The experimental procedure involved 1 atm dry oxide fusion, hydrothermal saturation, isobaric rapid quench, Karl-Fischer titration analysis for water and microscopic investigation of homogeneity and water speciation using infrared absorption spectroscopy. The solubility of water in haplogranitic melt at 2 kbars was found to increase from 5.9 wt% to 8.9 wt% upon addition of 9 wt% B₂O₃. Boron strongly influences the speciation of water in the melt by shifting the OH/H₂O-equilibrium towards higher contents of hydroxyl groups (Fig. 3.6-6). This observation cannot be quantified without an evaluation of quench effects.
 

Fig. 3.6-6: Proportion of OH and H2O in haplogranitic glass containing 9 wt% B2O3 quenched from 800 °C and 2 kbars. Results for the boron-free system are shown for comparison (solid line).

The water speciation analyzed in glasses records in part the state of homogeneous equilibria that exists at the glass transition temperature. Thus, to analyze the equilibrium speciation of water as a function of temperature we require glass transition temperatures for our quenched run products. Micropenetration viscometric experiments in the range of 10⁹ to 10¹² Pa s reveal a smooth decrease in the Tg from 900 °C to 350 °C as a function of combined water and boron content of these glasses (Fig. 3.6-7). In this figure, all the experiments are reported at the same quench rate of 20 °C/min and therefore Tg is defined as the temperature at which the viscosity reaches 10⁹ Pa s. The basis of the compositional variable in Fig. 3.6-7 is mole fraction OH + mole fraction B₂O₃/6. We choose this basis for empirical reasons; it results in the smoothest variation of Tg with water and boron contents over the compositional range studied.
 

Fig. 3.6-7: Glass transformation temperature as a function of OH + B2O3/6 content in haplogranitic melt.

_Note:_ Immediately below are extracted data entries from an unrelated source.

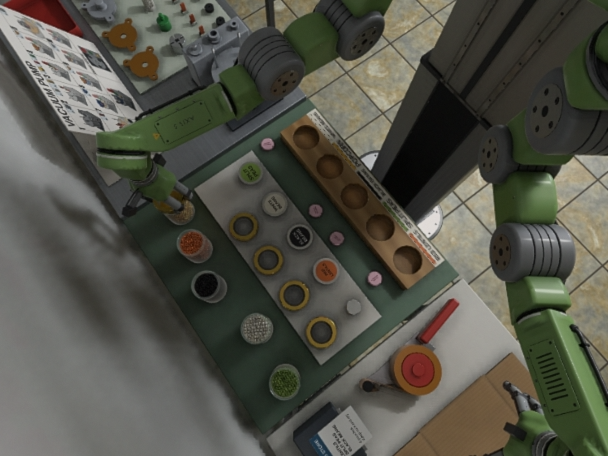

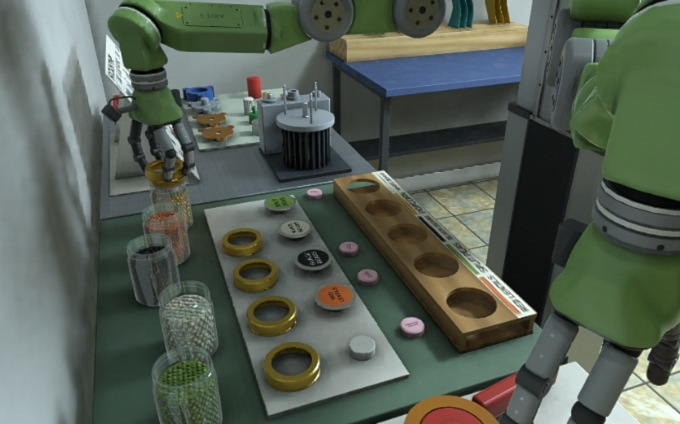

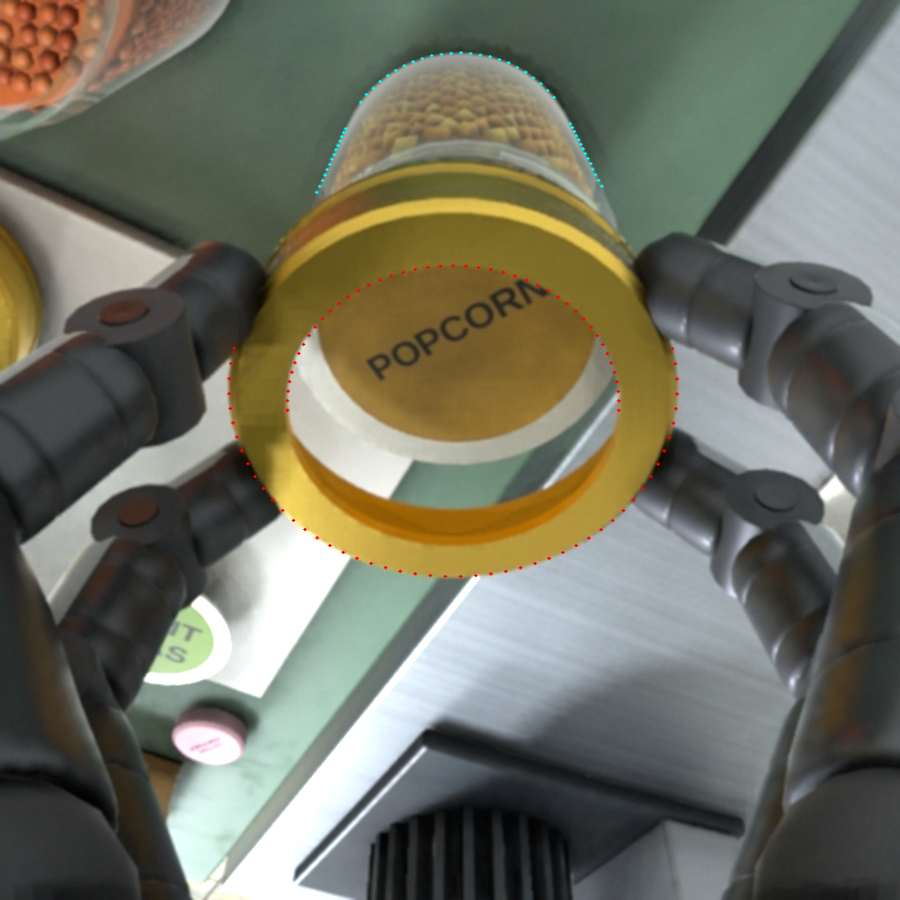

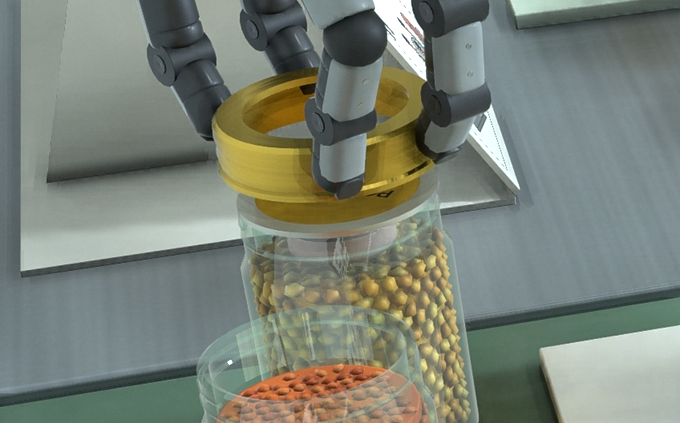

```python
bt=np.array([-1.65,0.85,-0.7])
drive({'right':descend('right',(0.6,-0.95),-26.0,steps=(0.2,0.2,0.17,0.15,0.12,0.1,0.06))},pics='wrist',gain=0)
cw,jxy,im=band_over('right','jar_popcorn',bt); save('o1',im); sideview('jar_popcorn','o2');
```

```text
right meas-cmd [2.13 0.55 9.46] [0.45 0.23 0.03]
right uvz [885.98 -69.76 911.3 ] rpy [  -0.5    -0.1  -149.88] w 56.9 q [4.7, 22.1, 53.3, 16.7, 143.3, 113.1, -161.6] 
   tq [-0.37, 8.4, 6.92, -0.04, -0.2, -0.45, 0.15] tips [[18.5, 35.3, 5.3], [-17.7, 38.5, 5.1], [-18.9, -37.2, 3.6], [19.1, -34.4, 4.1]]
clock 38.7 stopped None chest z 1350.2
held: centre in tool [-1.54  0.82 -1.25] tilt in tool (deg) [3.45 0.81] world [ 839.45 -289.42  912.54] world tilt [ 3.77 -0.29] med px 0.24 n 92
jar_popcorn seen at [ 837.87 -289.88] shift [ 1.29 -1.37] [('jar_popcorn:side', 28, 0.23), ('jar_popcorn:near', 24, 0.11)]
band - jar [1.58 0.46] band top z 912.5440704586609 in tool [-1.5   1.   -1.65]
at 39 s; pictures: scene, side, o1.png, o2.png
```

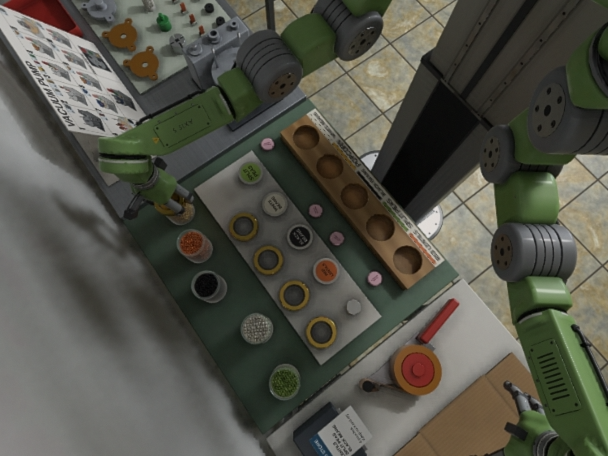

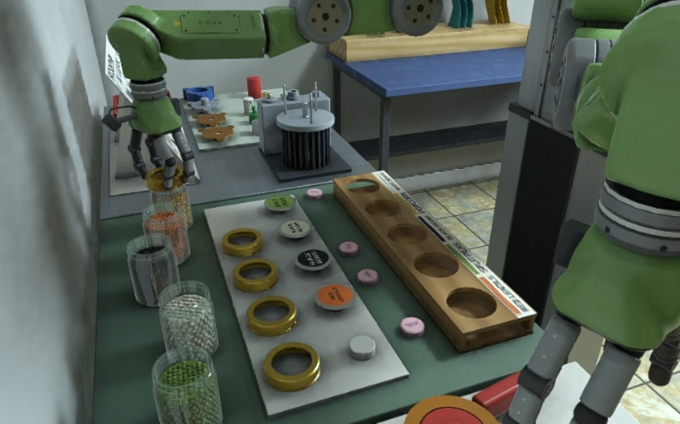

After successful parameterization of the Tg variations in this system we recalculated the proportions of species frozen at Tg to a constant temperature using the temperature dependence of water speciation as determined previously for glasses of hydrous feldspar composition. The enthalpy for that reaction, 36 (± 5) KJ/mol, is similar to that recently obtained using in situ spectroscopy on a haplogranitic melt (34 KJ/mol) implying a melt composition invariance of the enthalpy. Figure 3.6-8 illustrates the isothermal (corrected to T = 1000 °C) concentrations of OH and molecular H₂O in a boron-rich melt. Corrected for the temperature dependence, the compositional influence of boron on the proportion of hydroxyl and molecular water is now seen to be very large. This extraordinary effect of boron on the speciation of water in granitic melts will significantly influence the physicochemical behaviour of boron-rich late stage granitic magmas.
 

Fig. 3.6-8: Proportion of OH and H2O in haplogranitic melt with 9 wt% B2O3 at 2 kbars and 1000 °C. Results for the boron-free system are shown for comparison (solid line).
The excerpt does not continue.